I was sad about not seeing him every day.

"Let me have your number."

Lakyn sighed heavily, slouching into his seat. "Why?"

My eyes narrowed. He was infuriating. "I'll let you in on a little secret. When two people have a phone, they can type messages and send them to each other through space and time. It's a magical thing, really. Communication."

Ah. There was a real smile. Well, more of a smirk, but still. Lakyn held his hand out. "Sarcasm looks good on you."

I grinned and dug my phone out of my pocket, handing it over. Lakyn rolled his eyes even as he started entering his number. "If you text me about stupid shit I'll block you."

Oh, I was going to text him about the stupidest shit. Lakyn glared at me like he knew, but gave me my phone back. "Mmhmm. So, I'll see you soon?"

My heart did that stupid thing again even as Lakyn sighed and nodded.

I winked at him. Which was stupid enough that it finally sent me out of my seat. I didn't say goodbye, but instead rushed to catch Matt. He was just getting off the bus and erupted in curse words as I tried to jump on his back.

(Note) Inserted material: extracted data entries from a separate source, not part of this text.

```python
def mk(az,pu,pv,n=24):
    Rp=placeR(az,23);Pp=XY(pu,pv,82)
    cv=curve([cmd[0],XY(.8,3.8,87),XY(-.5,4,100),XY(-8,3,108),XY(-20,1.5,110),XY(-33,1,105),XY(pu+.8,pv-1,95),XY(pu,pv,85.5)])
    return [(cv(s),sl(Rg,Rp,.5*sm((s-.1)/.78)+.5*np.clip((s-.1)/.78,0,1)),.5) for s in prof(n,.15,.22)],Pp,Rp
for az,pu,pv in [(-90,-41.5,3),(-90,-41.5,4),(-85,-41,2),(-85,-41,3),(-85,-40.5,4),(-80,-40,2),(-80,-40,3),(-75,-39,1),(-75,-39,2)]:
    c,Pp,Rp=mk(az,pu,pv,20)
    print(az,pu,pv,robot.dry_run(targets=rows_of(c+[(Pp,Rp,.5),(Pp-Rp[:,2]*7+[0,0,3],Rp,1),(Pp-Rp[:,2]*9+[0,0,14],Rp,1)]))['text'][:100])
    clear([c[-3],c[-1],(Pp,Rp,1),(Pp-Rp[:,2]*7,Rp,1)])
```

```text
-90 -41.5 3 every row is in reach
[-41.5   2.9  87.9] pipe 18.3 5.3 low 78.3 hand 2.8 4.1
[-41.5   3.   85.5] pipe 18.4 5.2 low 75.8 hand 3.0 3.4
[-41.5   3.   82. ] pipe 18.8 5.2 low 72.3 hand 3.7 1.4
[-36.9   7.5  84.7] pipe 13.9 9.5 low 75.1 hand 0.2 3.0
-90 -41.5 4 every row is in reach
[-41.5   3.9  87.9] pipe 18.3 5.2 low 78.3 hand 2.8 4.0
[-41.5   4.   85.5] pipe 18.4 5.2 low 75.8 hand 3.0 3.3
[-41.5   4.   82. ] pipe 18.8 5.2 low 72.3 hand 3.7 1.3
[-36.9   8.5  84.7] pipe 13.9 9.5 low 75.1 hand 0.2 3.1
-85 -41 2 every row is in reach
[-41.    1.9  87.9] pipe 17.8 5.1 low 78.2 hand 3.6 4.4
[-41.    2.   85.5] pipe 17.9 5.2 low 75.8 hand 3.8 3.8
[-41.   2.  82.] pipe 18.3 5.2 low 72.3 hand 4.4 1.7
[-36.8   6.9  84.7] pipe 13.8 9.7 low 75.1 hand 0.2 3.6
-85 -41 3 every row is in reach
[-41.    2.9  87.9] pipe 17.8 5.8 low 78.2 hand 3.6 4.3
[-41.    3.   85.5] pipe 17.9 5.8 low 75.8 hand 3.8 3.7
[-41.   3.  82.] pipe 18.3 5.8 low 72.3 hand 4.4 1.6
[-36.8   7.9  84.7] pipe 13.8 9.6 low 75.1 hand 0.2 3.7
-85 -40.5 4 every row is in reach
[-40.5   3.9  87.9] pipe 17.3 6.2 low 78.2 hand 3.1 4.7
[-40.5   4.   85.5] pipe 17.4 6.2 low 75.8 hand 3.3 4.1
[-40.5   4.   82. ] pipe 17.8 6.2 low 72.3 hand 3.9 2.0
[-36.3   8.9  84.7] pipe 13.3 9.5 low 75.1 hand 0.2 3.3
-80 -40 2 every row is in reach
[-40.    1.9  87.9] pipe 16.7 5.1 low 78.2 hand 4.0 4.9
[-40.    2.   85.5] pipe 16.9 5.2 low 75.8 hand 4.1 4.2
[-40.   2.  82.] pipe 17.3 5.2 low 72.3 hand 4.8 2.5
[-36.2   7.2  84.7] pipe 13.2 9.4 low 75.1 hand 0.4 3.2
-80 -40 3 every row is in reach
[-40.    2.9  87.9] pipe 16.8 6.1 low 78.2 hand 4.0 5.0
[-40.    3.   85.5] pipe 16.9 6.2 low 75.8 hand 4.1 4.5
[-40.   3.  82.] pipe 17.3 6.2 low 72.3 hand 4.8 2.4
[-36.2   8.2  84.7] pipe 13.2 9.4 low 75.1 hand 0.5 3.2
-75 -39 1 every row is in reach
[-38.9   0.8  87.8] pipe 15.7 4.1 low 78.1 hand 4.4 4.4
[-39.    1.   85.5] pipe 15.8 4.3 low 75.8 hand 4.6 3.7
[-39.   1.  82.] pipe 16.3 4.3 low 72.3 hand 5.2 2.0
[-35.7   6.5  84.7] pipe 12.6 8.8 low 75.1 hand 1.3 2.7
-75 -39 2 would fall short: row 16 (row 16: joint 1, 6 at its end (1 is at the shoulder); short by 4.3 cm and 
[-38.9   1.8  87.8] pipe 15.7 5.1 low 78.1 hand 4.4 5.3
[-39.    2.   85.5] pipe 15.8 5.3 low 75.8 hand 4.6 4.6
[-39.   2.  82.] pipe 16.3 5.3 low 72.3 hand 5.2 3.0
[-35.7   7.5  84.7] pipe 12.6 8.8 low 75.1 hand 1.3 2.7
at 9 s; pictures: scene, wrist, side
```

We both laughed as we started going down. Matt tried to save us, but we ended up hitting the asphalt and rolling. "The hell got into you?" Matt asked, giving up and just laying there.

I laughed and stared at the sky. Wondering what exactly this feeling was. Some kind of joy. Or something. I wasn't sure.

"Life is good," I finally said.

"I tried to kill myself."

"Yeah," Matt agreed with a laugh like he didn't know what had gotten into me, but he liked it. "Life is good."